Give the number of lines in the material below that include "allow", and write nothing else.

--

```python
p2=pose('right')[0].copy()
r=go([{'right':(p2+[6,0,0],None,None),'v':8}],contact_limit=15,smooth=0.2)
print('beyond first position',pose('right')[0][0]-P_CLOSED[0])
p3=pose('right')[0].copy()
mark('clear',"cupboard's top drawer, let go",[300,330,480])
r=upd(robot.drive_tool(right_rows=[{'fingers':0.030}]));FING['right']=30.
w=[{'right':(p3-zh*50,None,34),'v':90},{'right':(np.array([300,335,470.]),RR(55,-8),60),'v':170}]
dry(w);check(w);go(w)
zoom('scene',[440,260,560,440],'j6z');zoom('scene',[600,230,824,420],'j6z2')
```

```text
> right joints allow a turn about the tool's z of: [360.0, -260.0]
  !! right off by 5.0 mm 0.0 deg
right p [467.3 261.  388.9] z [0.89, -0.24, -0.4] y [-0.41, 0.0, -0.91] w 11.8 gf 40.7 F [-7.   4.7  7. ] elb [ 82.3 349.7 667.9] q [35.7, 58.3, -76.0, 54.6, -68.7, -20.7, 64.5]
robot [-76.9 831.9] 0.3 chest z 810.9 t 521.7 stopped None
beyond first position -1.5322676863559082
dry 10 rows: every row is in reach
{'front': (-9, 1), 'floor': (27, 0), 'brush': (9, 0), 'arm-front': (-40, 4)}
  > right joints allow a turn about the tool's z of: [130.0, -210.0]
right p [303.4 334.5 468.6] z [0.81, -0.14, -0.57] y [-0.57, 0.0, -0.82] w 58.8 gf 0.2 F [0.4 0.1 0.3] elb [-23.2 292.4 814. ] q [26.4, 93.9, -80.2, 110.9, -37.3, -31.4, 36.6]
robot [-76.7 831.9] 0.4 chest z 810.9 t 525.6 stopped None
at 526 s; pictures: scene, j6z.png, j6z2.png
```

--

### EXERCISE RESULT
2